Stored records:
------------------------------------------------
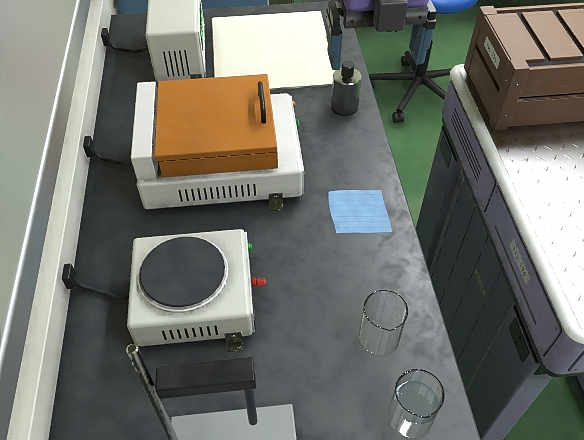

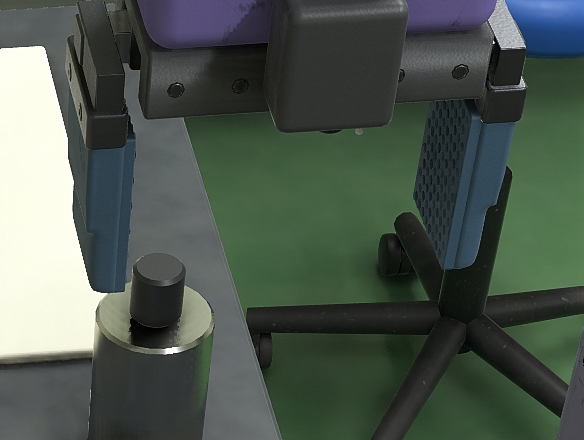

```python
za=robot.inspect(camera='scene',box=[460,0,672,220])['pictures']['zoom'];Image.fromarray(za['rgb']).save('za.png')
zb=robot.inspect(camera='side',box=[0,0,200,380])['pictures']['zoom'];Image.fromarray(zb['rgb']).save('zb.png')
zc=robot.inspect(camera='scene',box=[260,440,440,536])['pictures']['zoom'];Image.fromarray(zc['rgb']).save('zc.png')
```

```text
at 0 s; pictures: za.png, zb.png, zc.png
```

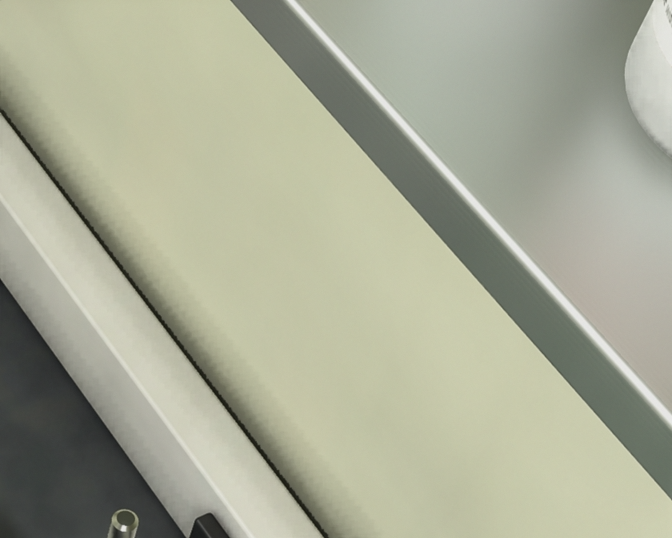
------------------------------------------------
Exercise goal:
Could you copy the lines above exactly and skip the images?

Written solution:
```python
za=robot.inspect(camera='scene',box=[460,0,672,220])['pictures']['zoom'];Image.fromarray(za['rgb']).save('za.png')
zb=robot.inspect(camera='side',box=[0,0,200,380])['pictures']['zoom'];Image.fromarray(zb['rgb']).save('zb.png')
zc=robot.inspect(camera='scene',box=[260,440,440,536])['pictures']['zoom'];Image.fromarray(zc['rgb']).save('zc.png')
```

```text
at 0 s; pictures: za.png, zb.png, zc.png
```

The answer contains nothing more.